— Как это он определил? — очень искренне возмутился Олег.
— Очень просто. Я тяну, например, ногу. Хорошо тяну, долго, правильно и, может, даже и красиво. Но выше того, чем тяну сейчас, я уж не смогу никогда, возможности мои ограничены природными данными. Или стою я на пуантах — правильно и надежно, но ровнее, чем сейчас, ногу поставить я уж не смогу никогда и ни за что. И я ушла из балета — не то, чтобы обиделась, просто подумала, что надо искать другое дело, где способности мои не ограничены. Сунулась вот в художественную гимнастику, пыталась даже в фигурное катание, но отовсюду меня вежливо попросили.
— Да как же это так? — уж вовсе возмущенно и даже воинственно, словно бы готовясь броситься на защиту несправедливо обиженной Виолетты воскликнул Олег. — Ведь из балета-то тебя не попросили, ты же сама ушла?
— Это потому, что балерины требуются всякие, а гимнасты и фигуристы (я имею в виду любительский спорт, а не ревю и цирк) нужны только выдающиеся, потому берут тех лишь, у кого есть перспективы стать самыми первыми.
Олег не нашел что возразить. Виолетта измученно присела на диван. Настоялась неопределенная, несколько даже тревожная тишина. Олег лихорадочно думал, как бы нарушить ее и восстановить с Виолеттой отношения доверия и простоты.

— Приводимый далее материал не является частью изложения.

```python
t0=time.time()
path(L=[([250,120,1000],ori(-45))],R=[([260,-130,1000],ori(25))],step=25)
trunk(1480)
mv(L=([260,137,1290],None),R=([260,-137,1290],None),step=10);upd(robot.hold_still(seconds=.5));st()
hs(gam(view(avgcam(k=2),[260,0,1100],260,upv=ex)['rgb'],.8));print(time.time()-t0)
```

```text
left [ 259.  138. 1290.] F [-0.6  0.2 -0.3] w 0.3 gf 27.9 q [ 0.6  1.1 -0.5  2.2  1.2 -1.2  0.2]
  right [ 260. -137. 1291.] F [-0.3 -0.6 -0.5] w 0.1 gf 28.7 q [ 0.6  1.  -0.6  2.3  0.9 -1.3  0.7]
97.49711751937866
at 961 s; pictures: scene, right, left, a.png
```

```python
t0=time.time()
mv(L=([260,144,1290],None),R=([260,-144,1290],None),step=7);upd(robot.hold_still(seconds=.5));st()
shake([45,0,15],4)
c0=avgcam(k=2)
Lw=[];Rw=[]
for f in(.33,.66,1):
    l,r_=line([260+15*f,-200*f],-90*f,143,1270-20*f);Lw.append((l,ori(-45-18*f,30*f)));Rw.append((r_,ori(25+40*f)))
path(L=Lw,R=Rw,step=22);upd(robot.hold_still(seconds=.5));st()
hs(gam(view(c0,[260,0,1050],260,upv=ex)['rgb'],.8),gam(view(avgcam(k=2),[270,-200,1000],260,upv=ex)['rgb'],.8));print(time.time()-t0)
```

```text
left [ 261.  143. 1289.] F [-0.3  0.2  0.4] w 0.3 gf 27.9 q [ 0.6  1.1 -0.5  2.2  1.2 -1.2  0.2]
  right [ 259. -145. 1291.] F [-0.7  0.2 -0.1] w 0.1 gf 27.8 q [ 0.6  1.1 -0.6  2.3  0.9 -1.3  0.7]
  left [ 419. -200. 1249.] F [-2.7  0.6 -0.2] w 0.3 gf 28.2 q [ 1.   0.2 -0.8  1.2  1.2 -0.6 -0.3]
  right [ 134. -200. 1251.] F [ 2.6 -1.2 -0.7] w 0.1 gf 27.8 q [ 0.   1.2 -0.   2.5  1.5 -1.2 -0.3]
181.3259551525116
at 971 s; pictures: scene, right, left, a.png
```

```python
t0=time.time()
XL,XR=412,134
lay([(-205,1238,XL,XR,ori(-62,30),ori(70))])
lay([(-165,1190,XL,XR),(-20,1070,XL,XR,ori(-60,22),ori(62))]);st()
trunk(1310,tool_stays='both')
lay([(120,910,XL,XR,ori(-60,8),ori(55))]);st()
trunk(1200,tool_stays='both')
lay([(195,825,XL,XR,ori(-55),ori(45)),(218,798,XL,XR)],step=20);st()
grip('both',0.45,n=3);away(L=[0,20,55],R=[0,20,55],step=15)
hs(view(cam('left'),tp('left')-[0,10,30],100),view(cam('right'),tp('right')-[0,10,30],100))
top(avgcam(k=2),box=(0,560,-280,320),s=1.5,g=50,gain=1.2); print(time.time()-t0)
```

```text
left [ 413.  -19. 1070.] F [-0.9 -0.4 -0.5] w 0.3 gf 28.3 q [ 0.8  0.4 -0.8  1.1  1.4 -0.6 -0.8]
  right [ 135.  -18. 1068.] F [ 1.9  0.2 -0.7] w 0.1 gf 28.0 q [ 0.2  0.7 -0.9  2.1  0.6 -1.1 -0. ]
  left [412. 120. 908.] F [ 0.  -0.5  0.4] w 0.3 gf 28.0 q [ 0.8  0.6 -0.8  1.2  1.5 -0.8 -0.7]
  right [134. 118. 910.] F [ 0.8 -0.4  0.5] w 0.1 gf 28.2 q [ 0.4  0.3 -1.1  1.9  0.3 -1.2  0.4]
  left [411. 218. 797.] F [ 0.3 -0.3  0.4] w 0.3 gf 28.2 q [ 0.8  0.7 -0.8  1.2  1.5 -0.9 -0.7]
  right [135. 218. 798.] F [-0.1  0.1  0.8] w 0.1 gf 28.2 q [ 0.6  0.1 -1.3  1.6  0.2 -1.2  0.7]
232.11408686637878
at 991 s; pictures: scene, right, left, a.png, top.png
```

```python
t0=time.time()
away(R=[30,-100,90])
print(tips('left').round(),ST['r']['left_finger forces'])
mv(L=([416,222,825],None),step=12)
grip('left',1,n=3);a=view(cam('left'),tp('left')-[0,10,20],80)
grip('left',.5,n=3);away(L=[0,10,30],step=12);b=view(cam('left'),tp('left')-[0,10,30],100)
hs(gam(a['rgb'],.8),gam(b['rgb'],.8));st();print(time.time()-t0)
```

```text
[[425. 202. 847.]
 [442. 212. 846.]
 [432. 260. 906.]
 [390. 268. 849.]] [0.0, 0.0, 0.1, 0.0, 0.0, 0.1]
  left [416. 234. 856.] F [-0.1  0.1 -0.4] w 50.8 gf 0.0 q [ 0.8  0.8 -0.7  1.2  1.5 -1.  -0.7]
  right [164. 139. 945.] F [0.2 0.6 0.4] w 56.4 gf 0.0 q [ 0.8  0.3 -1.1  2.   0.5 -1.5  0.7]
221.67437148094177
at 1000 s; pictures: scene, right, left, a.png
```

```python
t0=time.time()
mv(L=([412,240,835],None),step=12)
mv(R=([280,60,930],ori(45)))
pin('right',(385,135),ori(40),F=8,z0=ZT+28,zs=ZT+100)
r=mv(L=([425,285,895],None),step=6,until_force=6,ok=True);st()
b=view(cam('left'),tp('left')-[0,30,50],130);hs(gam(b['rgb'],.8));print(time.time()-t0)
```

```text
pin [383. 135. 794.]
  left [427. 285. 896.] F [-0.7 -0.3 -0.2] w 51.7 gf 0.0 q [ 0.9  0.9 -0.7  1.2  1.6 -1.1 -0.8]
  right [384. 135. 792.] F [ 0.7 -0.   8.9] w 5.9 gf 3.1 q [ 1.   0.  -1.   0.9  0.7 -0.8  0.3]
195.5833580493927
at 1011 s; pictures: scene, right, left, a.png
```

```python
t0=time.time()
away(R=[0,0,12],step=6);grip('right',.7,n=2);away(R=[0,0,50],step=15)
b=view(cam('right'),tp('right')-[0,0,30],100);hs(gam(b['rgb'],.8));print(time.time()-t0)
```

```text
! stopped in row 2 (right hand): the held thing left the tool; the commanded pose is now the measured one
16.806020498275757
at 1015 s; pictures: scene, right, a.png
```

— Значит, ты зря столько лет занималась балетом? — спросил, чтобы хоть что-то спросить.
— Нет, не зря. По крайней мере, я понимаю его, чувствую, переживаю, вот как сегодня. — Улыбка обозначилась на ее лице. Она легко поднялась, подошла к Олегу и положила ему руки на плечи. — Знаешь, я один раз на спектакле в Большом театре так разревелась, что меня целых три ряда зрителей успокаивали.
И вспомнив тот приятный для себя момент, она мечтательно и радостно улыбнулась, словно желая и ему передать свое счастливое настроение. А он снова подумал, что хорошо все получилось: не будь в телевизоре Эсмеральды, как знать, по какому бы пути развивались вечером их отношения.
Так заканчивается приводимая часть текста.